We call these exchanges TRANSACTIONS. And as most of us learned very early in life, transactions make the world go ‘round. For example, when I was a wee sprout, if I did my prescribed list of household chores every week, I received an allowance. If I refrained from beating up my sister, I got my meals.
I also learned that transactions can work in the negative sense. If I engaged in any of a long list of proscribed behavior – such as egging our neighbor’s house, shaving the cat, or shooting my brother in the butt with a BB gun – I received something I really didn’t want.
Like a whooping from my dad. Or ZERO allowance. Or being grounded for a week.
Transactions become such an ingrained part of life that we can easily find ourselves carrying a transactional mindset into our moral and spiritual lives. I was reminded of this phenomenon recently while reading chapter five of the book, The Prodigal God, by Timothy Keller… a book I highly recommend, by the way.
[Just as a quick aside here; the word “prodigal,” I was surprised to learn, means “lavish.” Or “extravagant.” When I read the parable of the prodigal son – in the 15th chapter of Luke’s gospel – I thought prodigal meant something like lost, or wayward, or rebellious. But no. Calling God “prodigal” points to the quality of God’s love and forgiveness as being lavish or extravagant. Now you know.]
As Keller explains in chapter five, the older son in the parable – the one who did NOT demand his share of the estate and then run away and squander it in prodigal living – operated out of a highly transactional mindset. He believed… rather he KNEW for a fact… that his obedience, diligence, and faithfulness to his father would earn him a rich reward.
Maybe even a promotion to vice president of the family corporation.
But then when the older son sees how his father rejoices, throws a party, and kills the prize bull for the younger son when that worthless scoundrel finally returns home, the older son totally loses it.
“Where’s MY party?” he asks. “Where is MY slaughtered bull?” “I’ve worked and slaved my fingers to the bone for you for all these years, and never once asked you for a kegger for me and my friends. And THIS is how you reward me?”
Sadly, I kind of identify with the guy. Maybe because I am literally “the older brother” in my nuclear family.

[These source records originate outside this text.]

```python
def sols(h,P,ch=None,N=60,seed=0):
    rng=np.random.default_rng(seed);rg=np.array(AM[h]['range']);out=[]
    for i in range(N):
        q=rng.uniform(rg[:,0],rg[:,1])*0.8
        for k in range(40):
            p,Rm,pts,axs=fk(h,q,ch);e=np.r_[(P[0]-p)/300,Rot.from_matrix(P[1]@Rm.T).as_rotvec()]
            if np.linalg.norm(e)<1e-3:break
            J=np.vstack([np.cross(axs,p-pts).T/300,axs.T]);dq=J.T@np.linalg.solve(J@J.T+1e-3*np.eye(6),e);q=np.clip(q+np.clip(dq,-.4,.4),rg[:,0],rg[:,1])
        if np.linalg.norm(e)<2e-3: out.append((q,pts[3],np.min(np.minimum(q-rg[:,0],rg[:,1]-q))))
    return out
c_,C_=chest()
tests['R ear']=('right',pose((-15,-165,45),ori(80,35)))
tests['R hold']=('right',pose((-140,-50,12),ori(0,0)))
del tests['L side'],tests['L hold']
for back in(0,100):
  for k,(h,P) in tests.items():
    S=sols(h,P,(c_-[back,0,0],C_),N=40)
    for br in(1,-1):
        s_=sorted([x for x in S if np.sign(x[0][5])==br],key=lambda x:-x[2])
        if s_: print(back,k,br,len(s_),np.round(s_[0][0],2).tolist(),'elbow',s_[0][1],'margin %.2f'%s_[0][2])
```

But I also identify with him because of my own very insidious tendency to engage in mental score-keeping in relation to the good deeds I occasionally do.
It is nothing grotesque and overt, but it is there, nonetheless. “OK,” goes the voice of the little green-eye shaded accountant in my head, “I helped that neighbor with her trash, and that guy who needed a ride to the store, and there was also that worthy cause I wrote a check to. So now I guess I just sit back and wait for the dividends to start rolling in.”
But as author Keller so wisely points out, that’s not how it works. At all.
In fact, he is brash enough to suggest that when we engage in this kind of transactional approach to life, what we are REALLY doing is manipulating God. With the “this for that” mindset we are saying, in effect, “See what I did there, God? Now it’s time for you to PAY UP!”
The actual GOOD DEED might look exactly the same, whether we did it to score heavenly bonus points, or did it just because it needed to be done. But God knows. God sees our hearts. God knows the interior “why” of what we did… or did not do… and judges us accordingly.
Or as the apostle Paul said to those rascals in the church in Galatia, “Do not be deceived; God is not mocked, for you reap whatever you sow. If you sow to your own flesh, you will reap corruption from the flesh, but if you sow to the Spirit, you will reap eternal life from the Spirit.” (Galatians 6:7-8, NRSV).
Sometimes the reward for your good deed comes. And sometimes it doesn’t. That’s just the way it is. The way to take the temperature on your heart, though, is by noticing how you react when the payoff for your good deed is not forthcoming. Or worse yet, when, DESPITE your good deeds, you continue to find yourself on life’s Struggle Bus.
The self-centered, transactional heart reacts just like the older brother in the story. It gets MAD! It screams and flails at the injustice of it all. It demands REDRESS! It cries out, “How DARE you!” It takes its ball and goes home to pout.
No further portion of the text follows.